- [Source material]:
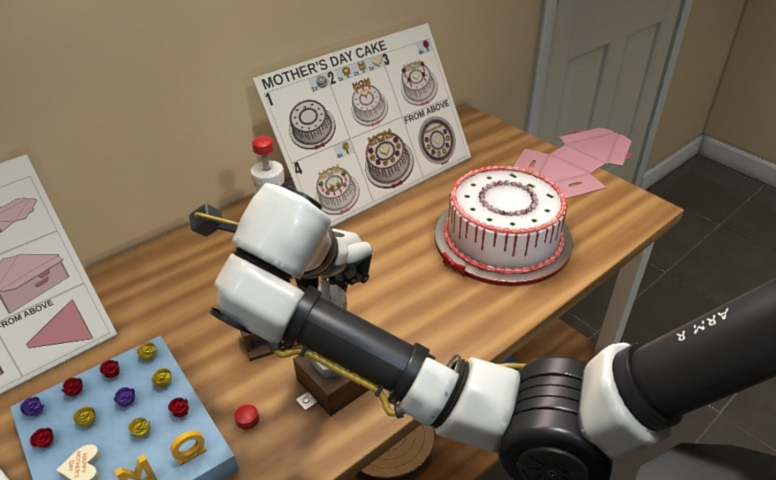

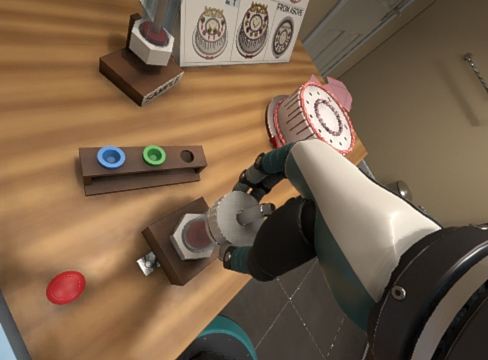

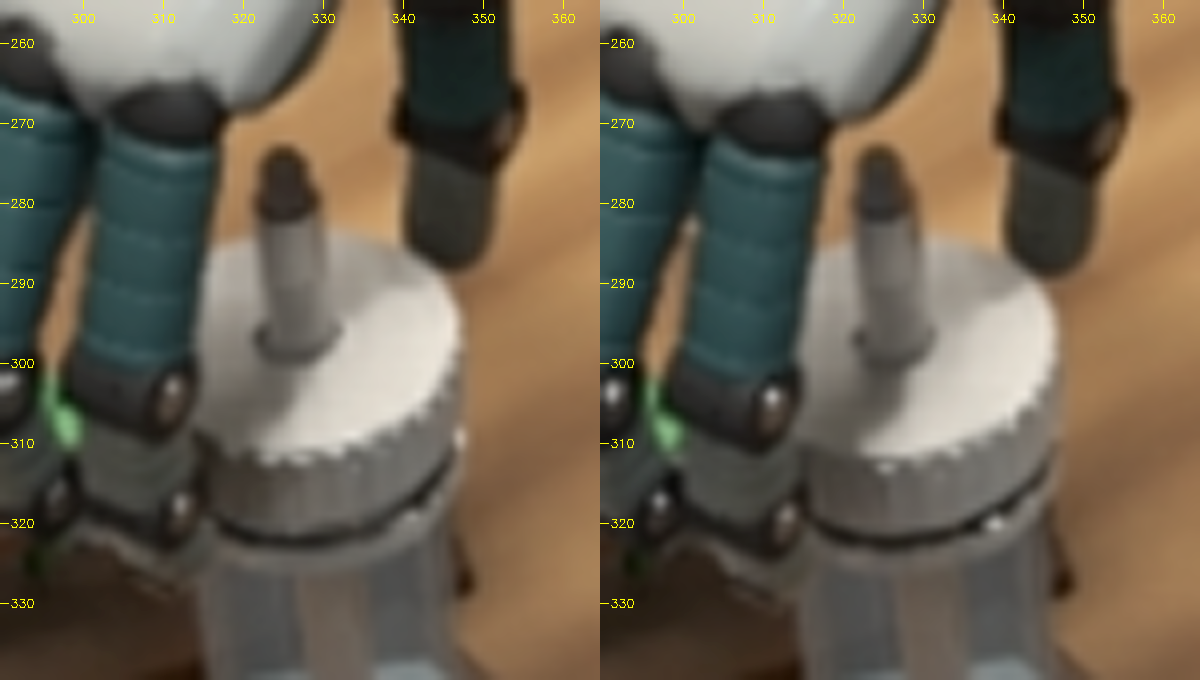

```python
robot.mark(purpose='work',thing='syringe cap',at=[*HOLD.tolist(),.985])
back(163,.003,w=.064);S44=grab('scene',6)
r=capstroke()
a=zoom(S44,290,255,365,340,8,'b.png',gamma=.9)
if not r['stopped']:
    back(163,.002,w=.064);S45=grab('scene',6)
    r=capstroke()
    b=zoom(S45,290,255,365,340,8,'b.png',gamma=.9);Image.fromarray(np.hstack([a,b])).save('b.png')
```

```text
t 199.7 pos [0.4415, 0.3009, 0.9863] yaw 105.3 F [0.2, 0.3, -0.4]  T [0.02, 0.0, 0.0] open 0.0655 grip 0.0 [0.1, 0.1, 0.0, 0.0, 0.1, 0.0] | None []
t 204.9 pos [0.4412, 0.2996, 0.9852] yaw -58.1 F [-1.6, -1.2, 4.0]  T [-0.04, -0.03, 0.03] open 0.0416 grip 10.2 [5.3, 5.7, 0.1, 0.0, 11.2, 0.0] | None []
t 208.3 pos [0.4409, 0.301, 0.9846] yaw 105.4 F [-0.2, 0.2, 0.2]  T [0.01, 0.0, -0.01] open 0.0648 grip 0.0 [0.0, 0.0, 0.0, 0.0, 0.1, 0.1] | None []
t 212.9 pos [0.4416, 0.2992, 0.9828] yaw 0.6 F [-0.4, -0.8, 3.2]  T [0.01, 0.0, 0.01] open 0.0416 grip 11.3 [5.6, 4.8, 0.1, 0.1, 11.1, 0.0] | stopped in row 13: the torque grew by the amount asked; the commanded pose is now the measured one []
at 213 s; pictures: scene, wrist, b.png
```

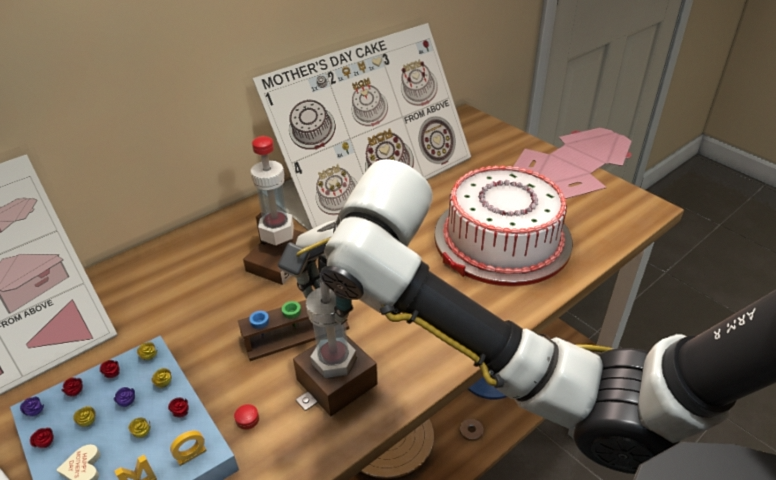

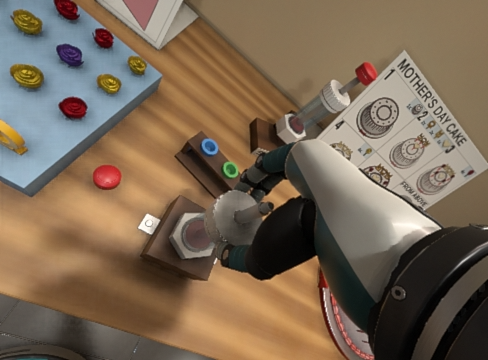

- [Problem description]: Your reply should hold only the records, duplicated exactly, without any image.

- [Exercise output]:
```python
robot.mark(purpose='work',thing='syringe cap',at=[*HOLD.tolist(),.985])
back(163,.003,w=.064);S44=grab('scene',6)
r=capstroke()
a=zoom(S44,290,255,365,340,8,'b.png',gamma=.9)
if not r['stopped']:
    back(163,.002,w=.064);S45=grab('scene',6)
    r=capstroke()
    b=zoom(S45,290,255,365,340,8,'b.png',gamma=.9);Image.fromarray(np.hstack([a,b])).save('b.png')
```

```text
t 199.7 pos [0.4415, 0.3009, 0.9863] yaw 105.3 F [0.2, 0.3, -0.4]  T [0.02, 0.0, 0.0] open 0.0655 grip 0.0 [0.1, 0.1, 0.0, 0.0, 0.1, 0.0] | None []
t 204.9 pos [0.4412, 0.2996, 0.9852] yaw -58.1 F [-1.6, -1.2, 4.0]  T [-0.04, -0.03, 0.03] open 0.0416 grip 10.2 [5.3, 5.7, 0.1, 0.0, 11.2, 0.0] | None []
t 208.3 pos [0.4409, 0.301, 0.9846] yaw 105.4 F [-0.2, 0.2, 0.2]  T [0.01, 0.0, -0.01] open 0.0648 grip 0.0 [0.0, 0.0, 0.0, 0.0, 0.1, 0.1] | None []
t 212.9 pos [0.4416, 0.2992, 0.9828] yaw 0.6 F [-0.4, -0.8, 3.2]  T [0.01, 0.0, 0.01] open 0.0416 grip 11.3 [5.6, 4.8, 0.1, 0.1, 11.1, 0.0] | stopped in row 13: the torque grew by the amount asked; the commanded pose is now the measured one []
at 213 s; pictures: scene, wrist, b.png
```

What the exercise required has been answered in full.